Two things were immediately obvious. The body - which, on more formal occasions, was known as James Redfern Chartwell - had been poorly. And it had rolled over in the night. The clues were obvious - a multi-coloured selection of plastic-coated, paper clips attached to its face by a thin, encrusted layer of something nasty.
The hammock was obviously not designed to be peed into, and, after about twenty minutes, the cotton-polyester blend was breached. Steady drips of urine, no doubt with a similar composition to an illegal discharge from a secret Albanian nuclear facility, began to fall.
They fell through an atmosphere polluted by the unsavoury odour of regurgitated lamb vindaloo, stale alcohol and uncontrolled gaseous emissions, and began anointing the head of the body on the desk.
Neither of them stirred.
At least, not for another three hours.
It was around midday when, in a voice that came from the bottom of a deep well, Mick turned in his hammock and called out, ‘‘Ere Jim.’
There was no reply, but Mick was undeterred. There was important information to impart.
‘‘Ere Jim,’ he repeated. And, with as much dignity as he could muster, announced, ‘my scrotum smells of kippers.’

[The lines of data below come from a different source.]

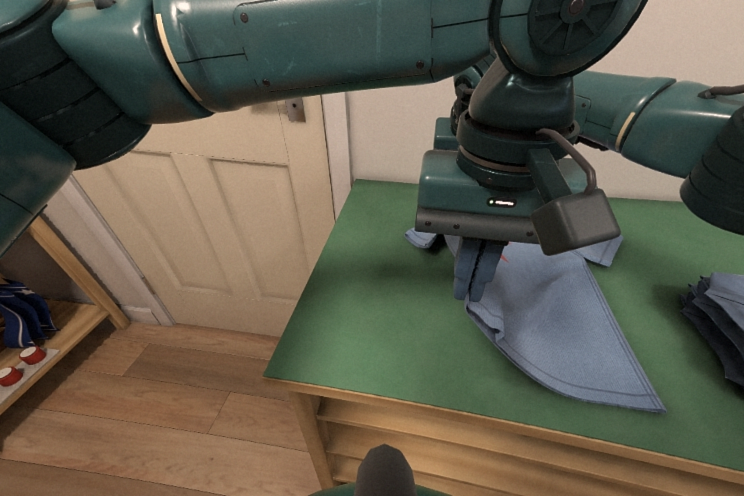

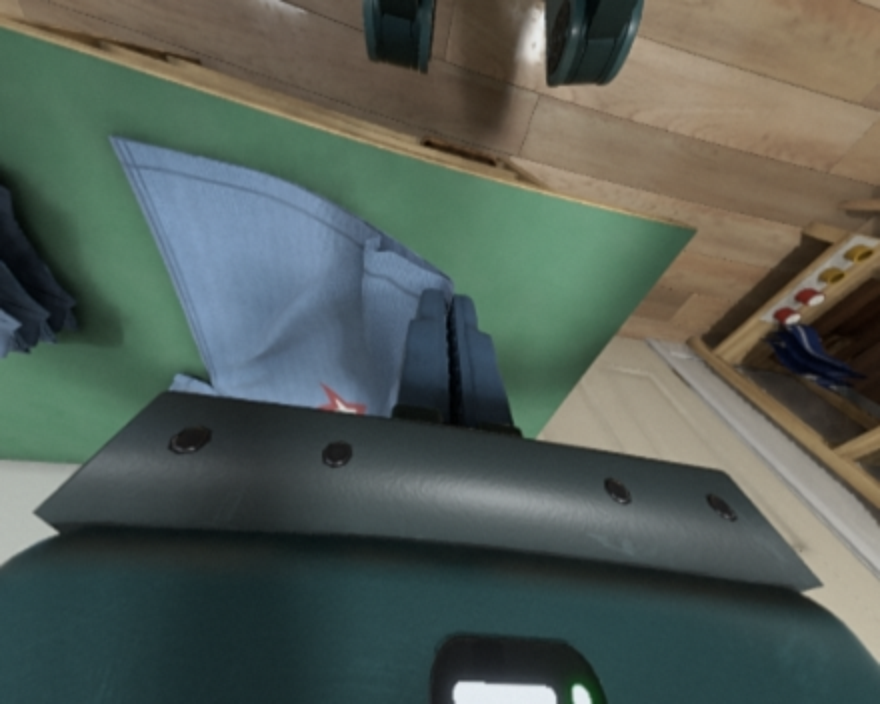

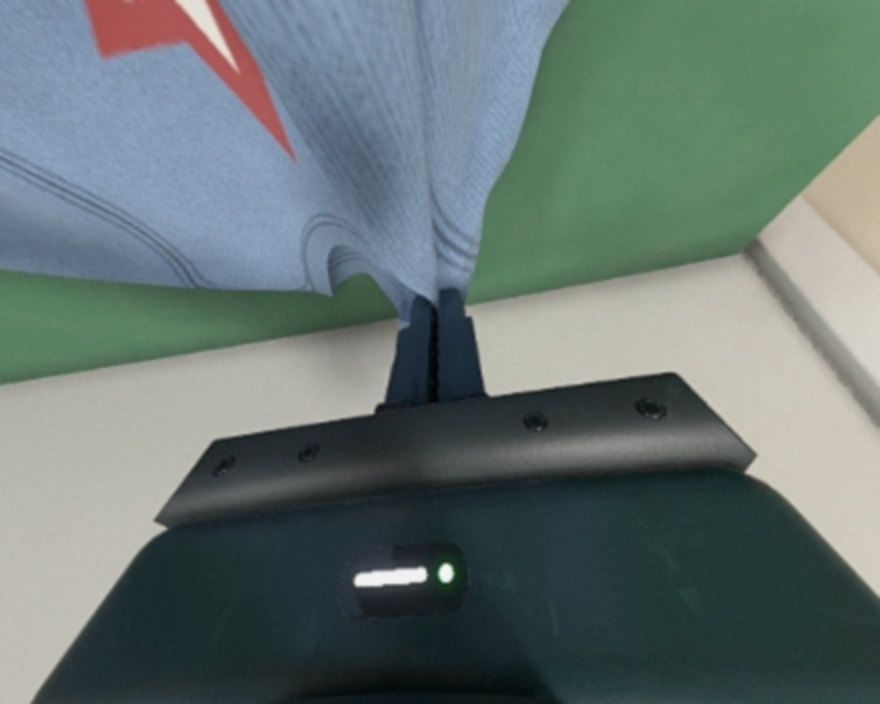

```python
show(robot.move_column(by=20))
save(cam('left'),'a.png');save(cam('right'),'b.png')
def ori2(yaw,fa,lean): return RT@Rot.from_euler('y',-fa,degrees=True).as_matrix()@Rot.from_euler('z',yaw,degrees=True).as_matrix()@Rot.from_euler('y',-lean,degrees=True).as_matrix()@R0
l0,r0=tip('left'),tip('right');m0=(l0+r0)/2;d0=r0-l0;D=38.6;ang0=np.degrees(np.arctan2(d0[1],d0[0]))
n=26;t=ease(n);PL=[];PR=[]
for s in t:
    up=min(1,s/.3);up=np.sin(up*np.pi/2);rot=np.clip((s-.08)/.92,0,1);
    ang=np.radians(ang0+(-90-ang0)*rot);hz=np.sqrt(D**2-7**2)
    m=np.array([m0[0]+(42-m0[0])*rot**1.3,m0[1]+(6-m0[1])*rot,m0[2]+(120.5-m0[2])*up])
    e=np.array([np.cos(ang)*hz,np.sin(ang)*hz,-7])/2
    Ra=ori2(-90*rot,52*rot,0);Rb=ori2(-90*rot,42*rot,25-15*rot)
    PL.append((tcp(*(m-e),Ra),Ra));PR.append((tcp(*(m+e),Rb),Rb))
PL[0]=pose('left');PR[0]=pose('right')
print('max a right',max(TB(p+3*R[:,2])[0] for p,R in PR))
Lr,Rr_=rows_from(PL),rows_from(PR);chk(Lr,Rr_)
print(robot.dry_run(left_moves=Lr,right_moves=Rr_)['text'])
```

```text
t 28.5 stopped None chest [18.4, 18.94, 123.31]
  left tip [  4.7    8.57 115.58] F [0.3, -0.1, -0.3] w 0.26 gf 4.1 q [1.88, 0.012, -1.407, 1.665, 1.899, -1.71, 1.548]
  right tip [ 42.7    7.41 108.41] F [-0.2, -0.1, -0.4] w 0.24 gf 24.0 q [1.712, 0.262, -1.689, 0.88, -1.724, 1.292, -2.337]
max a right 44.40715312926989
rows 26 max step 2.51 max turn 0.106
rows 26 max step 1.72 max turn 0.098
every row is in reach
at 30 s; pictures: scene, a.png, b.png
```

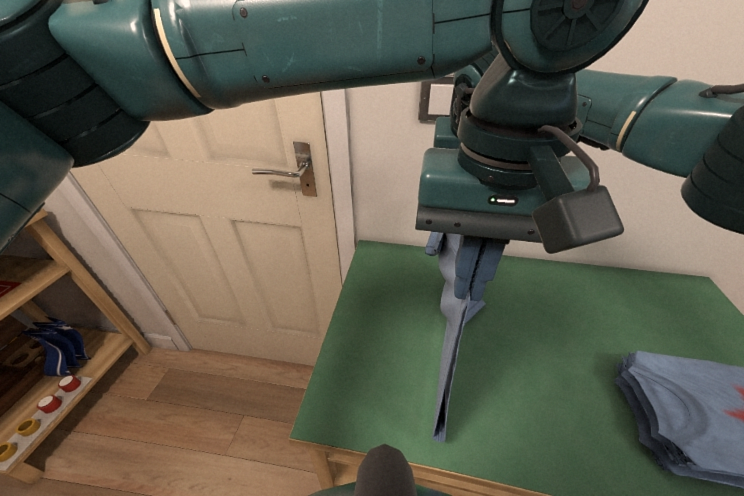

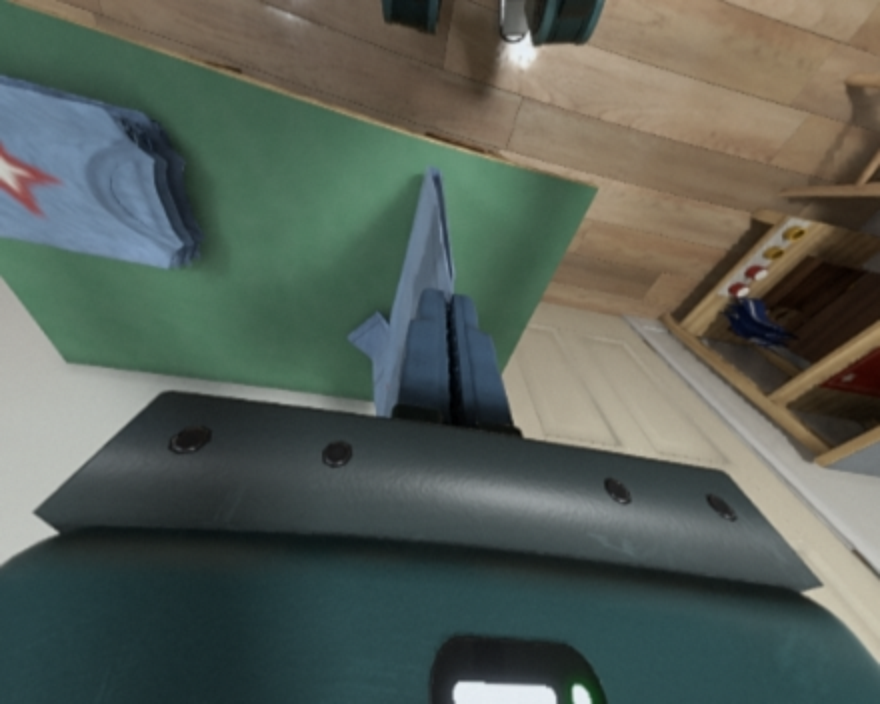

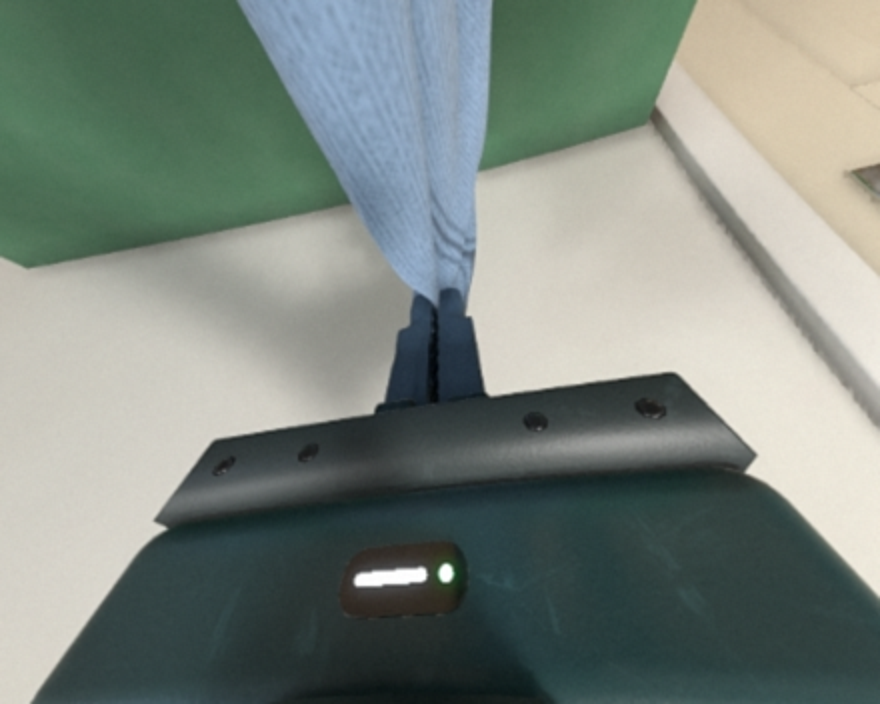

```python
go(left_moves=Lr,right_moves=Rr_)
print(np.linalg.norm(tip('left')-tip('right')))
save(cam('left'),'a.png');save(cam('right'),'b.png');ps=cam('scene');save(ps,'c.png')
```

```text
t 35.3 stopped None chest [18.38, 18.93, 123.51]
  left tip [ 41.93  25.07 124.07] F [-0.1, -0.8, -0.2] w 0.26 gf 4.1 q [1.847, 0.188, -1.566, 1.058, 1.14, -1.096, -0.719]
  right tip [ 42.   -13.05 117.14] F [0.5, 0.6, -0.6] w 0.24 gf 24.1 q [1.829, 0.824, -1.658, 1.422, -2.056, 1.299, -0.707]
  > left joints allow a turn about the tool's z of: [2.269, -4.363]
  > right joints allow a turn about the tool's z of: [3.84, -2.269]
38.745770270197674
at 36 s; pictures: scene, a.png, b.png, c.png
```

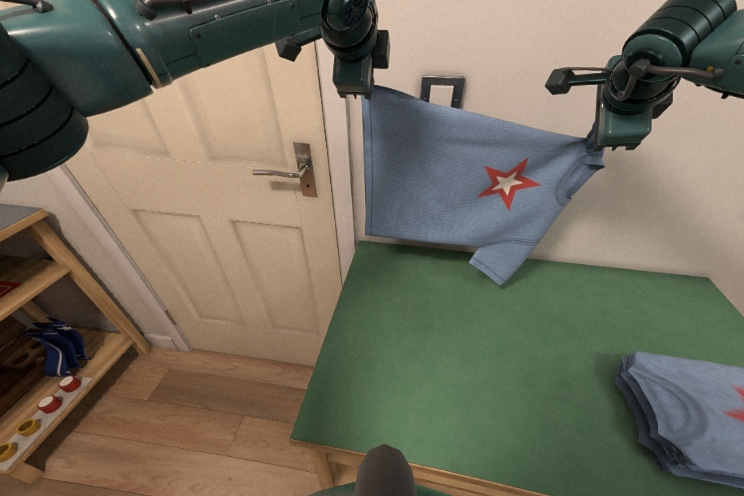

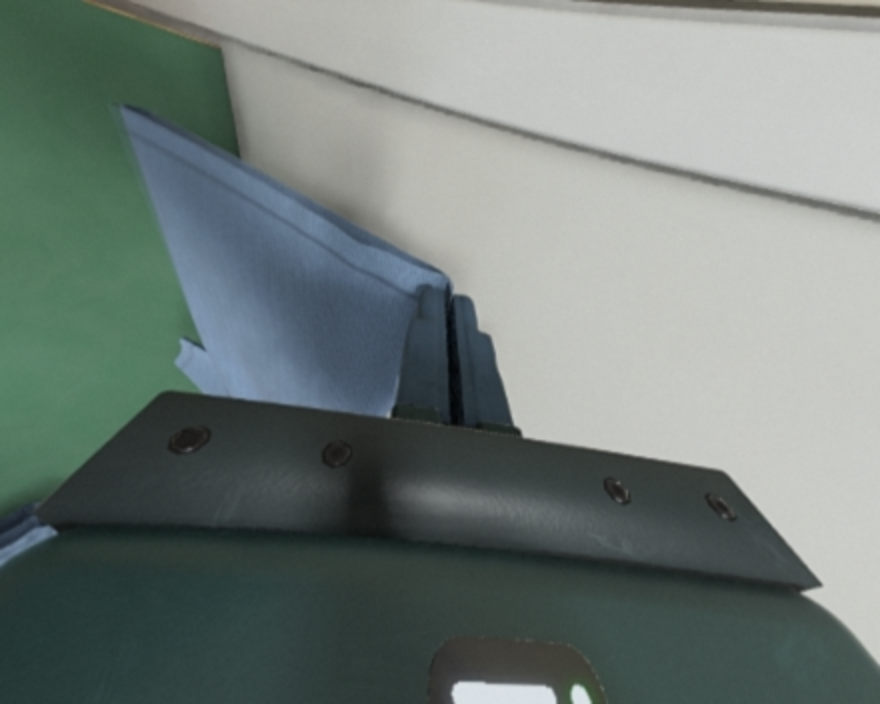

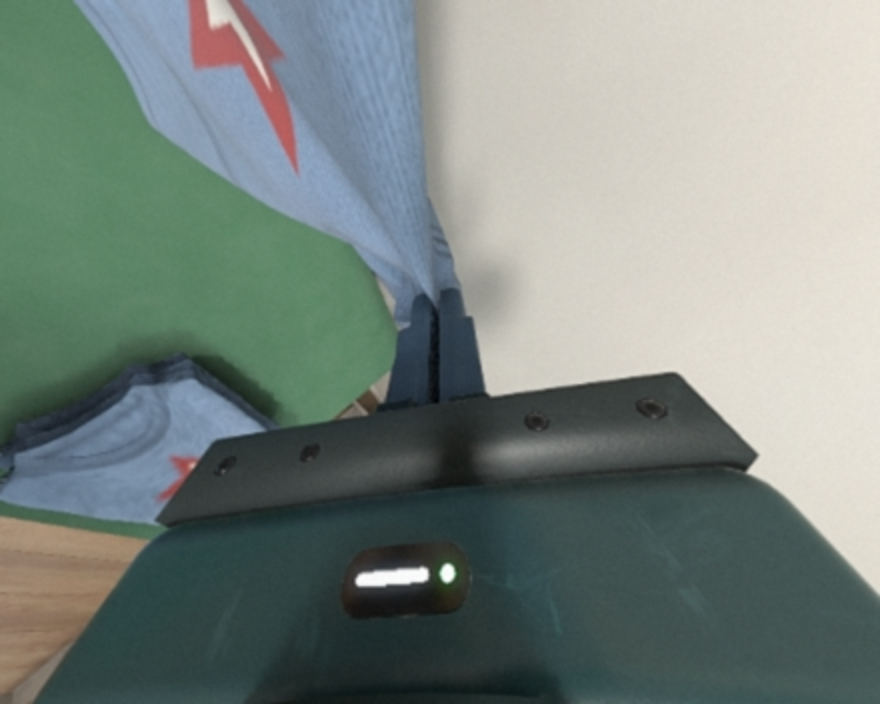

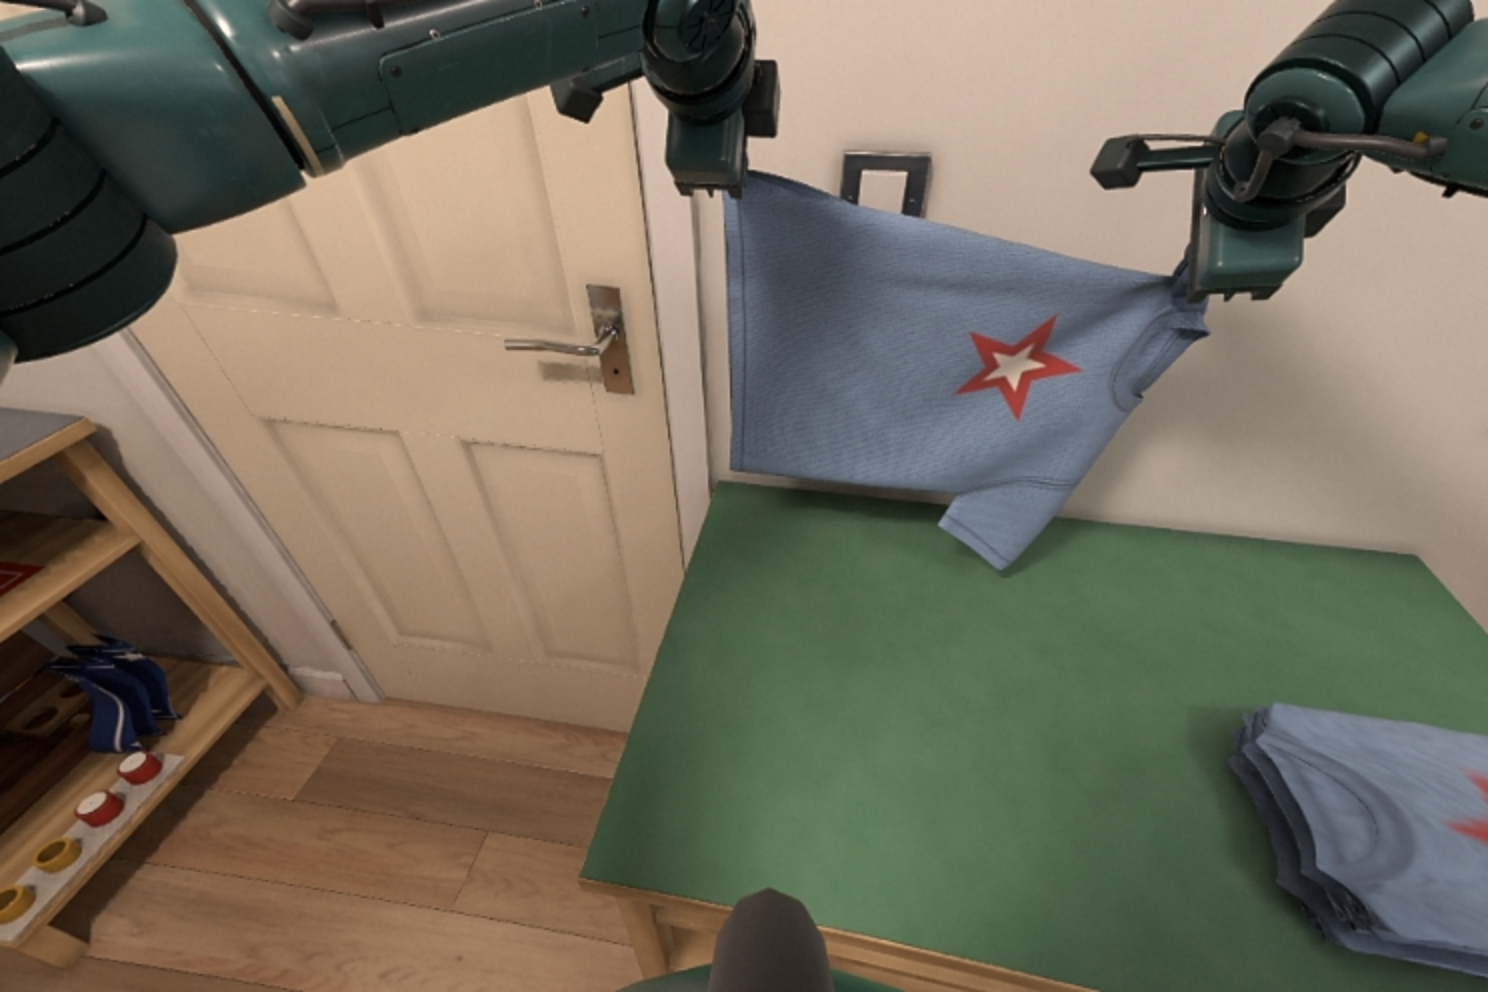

What was left of Jim’s intellect must have been stirred, because he responded. His voice sounded as though it came from a mouth stuffed with wet cardboard.
‘Is that Manx kippers or Scottish kippers? When you’re talking personal hygiene, Michael, it’s important to be precise.’
Encouraged by this response, Mick rolled to the edge of the hammock, misjudged his centre of gravity and fell heavily onto his associate below.
Jim gave a short, strangled scream and together they tipped off the desk onto the linoleum in a melange of fill-your-own sherry bottles, tinfoil curry containers, paperclips, underpants, plastic spoons, cold chips in newspaper and the copious contents of Mick’s bladder.
After a few minutes, Mick raised himself up on his elbow.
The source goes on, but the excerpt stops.